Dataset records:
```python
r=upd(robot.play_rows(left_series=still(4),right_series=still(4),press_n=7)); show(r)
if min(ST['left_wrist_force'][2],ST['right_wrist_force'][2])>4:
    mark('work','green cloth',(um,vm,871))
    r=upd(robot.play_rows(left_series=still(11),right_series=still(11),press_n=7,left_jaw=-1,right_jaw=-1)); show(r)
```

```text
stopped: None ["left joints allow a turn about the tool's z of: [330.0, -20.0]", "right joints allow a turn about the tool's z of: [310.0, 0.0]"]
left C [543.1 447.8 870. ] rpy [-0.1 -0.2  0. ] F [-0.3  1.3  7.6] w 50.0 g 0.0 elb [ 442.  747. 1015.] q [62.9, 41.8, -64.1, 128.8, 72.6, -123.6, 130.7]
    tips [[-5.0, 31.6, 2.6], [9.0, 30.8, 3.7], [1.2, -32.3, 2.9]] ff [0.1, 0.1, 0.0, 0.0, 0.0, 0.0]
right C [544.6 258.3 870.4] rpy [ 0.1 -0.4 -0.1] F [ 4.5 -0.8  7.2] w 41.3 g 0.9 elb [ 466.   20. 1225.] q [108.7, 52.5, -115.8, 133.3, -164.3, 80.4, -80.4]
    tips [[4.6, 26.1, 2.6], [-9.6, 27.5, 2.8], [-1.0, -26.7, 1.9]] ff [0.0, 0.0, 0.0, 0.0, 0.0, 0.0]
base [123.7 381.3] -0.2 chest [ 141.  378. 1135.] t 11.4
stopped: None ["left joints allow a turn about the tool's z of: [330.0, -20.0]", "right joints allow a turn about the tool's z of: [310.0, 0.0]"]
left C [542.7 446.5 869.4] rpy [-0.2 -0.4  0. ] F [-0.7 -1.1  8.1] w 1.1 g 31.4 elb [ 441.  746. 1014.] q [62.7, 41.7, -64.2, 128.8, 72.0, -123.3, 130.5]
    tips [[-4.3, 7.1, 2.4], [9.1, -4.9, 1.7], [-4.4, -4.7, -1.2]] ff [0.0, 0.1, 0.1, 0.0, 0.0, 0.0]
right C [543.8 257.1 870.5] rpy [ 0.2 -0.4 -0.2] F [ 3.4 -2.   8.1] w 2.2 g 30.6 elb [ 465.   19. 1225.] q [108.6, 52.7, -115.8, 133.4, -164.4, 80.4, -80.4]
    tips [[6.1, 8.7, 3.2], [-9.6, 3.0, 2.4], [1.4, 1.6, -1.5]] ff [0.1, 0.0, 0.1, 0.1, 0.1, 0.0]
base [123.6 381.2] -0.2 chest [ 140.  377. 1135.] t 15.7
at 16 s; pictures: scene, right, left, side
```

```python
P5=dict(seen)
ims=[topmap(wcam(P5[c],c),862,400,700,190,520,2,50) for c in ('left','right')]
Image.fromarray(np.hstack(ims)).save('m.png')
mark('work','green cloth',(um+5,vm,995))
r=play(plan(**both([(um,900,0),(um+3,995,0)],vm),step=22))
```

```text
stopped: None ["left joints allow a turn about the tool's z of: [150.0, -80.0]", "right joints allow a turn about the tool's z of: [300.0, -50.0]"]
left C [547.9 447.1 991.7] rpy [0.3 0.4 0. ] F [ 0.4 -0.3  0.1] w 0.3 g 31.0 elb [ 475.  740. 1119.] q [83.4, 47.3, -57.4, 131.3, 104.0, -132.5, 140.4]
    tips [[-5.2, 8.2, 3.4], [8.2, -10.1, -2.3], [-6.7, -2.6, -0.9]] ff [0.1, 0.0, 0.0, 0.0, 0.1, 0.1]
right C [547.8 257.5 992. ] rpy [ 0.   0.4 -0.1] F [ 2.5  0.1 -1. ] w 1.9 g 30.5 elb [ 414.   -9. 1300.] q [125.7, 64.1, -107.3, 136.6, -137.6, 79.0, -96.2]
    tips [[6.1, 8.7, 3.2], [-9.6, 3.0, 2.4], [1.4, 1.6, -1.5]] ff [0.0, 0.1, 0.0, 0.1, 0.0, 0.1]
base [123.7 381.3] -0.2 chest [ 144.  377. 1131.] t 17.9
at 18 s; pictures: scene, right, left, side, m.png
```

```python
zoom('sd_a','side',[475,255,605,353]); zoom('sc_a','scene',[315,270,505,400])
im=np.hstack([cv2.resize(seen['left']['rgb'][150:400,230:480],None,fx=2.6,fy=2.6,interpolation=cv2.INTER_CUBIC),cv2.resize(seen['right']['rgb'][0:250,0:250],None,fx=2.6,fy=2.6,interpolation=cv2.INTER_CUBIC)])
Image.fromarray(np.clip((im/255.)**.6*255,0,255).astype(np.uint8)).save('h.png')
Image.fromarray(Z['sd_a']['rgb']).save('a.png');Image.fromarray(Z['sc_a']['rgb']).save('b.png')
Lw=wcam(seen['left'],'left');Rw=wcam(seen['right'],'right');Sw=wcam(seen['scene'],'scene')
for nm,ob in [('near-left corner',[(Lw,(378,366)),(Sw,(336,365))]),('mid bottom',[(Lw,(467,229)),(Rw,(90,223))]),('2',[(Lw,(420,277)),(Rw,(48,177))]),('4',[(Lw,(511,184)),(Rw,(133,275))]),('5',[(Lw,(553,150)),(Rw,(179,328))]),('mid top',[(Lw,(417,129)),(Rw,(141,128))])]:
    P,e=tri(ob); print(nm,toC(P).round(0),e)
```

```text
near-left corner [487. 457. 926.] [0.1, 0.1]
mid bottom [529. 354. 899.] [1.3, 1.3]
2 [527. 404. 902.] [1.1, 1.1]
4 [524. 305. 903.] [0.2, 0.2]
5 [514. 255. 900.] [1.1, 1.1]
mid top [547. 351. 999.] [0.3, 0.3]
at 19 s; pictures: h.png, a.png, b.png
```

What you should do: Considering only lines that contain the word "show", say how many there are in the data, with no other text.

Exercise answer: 2